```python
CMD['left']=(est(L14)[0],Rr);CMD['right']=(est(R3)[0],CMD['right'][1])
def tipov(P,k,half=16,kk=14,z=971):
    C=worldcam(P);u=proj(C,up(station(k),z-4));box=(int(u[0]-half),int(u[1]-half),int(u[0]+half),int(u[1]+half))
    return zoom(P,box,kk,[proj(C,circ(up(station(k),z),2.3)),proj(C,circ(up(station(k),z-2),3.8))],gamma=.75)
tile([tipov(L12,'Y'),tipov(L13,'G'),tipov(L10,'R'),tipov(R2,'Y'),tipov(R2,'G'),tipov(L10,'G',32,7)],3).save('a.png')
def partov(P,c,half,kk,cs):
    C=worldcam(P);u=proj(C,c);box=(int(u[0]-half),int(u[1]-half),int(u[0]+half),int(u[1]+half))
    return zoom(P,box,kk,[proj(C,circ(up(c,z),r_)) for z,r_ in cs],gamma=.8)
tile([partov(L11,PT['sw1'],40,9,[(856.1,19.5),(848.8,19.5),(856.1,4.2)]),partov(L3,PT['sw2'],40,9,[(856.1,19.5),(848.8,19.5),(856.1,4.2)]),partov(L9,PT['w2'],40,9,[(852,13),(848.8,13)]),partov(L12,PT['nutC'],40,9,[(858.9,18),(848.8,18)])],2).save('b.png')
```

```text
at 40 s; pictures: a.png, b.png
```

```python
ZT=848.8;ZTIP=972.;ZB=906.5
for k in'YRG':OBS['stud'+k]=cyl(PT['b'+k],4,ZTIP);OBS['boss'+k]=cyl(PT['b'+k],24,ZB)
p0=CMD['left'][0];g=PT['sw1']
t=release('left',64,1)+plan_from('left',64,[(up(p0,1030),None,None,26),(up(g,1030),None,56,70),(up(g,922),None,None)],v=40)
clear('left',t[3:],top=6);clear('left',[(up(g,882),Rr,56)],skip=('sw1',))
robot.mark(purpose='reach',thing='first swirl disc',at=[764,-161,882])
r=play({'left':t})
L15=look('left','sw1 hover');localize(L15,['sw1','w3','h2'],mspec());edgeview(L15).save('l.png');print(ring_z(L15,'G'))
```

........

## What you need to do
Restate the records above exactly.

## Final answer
```python
CMD['left']=(est(L14)[0],Rr);CMD['right']=(est(R3)[0],CMD['right'][1])
def tipov(P,k,half=16,kk=14,z=971):
    C=worldcam(P);u=proj(C,up(station(k),z-4));box=(int(u[0]-half),int(u[1]-half),int(u[0]+half),int(u[1]+half))
    return zoom(P,box,kk,[proj(C,circ(up(station(k),z),2.3)),proj(C,circ(up(station(k),z-2),3.8))],gamma=.75)
tile([tipov(L12,'Y'),tipov(L13,'G'),tipov(L10,'R'),tipov(R2,'Y'),tipov(R2,'G'),tipov(L10,'G',32,7)],3).save('a.png')
def partov(P,c,half,kk,cs):
    C=worldcam(P);u=proj(C,c);box=(int(u[0]-half),int(u[1]-half),int(u[0]+half),int(u[1]+half))
    return zoom(P,box,kk,[proj(C,circ(up(c,z),r_)) for z,r_ in cs],gamma=.8)
tile([partov(L11,PT['sw1'],40,9,[(856.1,19.5),(848.8,19.5),(856.1,4.2)]),partov(L3,PT['sw2'],40,9,[(856.1,19.5),(848.8,19.5),(856.1,4.2)]),partov(L9,PT['w2'],40,9,[(852,13),(848.8,13)]),partov(L12,PT['nutC'],40,9,[(858.9,18),(848.8,18)])],2).save('b.png')
```

```text
at 40 s; pictures: a.png, b.png
```

```python
ZT=848.8;ZTIP=972.;ZB=906.5
for k in'YRG':OBS['stud'+k]=cyl(PT['b'+k],4,ZTIP);OBS['boss'+k]=cyl(PT['b'+k],24,ZB)
p0=CMD['left'][0];g=PT['sw1']
t=release('left',64,1)+plan_from('left',64,[(up(p0,1030),None,None,26),(up(g,1030),None,56,70),(up(g,922),None,None)],v=40)
clear('left',t[3:],top=6);clear('left',[(up(g,882),Rr,56)],skip=('sw1',))
robot.mark(purpose='reach',thing='first swirl disc',at=[764,-161,882])
r=play({'left':t})
L15=look('left','sw1 hover');localize(L15,['sw1','w3','h2'],mspec());edgeview(L15).save('l.png');print(ring_z(L15,'G'))
```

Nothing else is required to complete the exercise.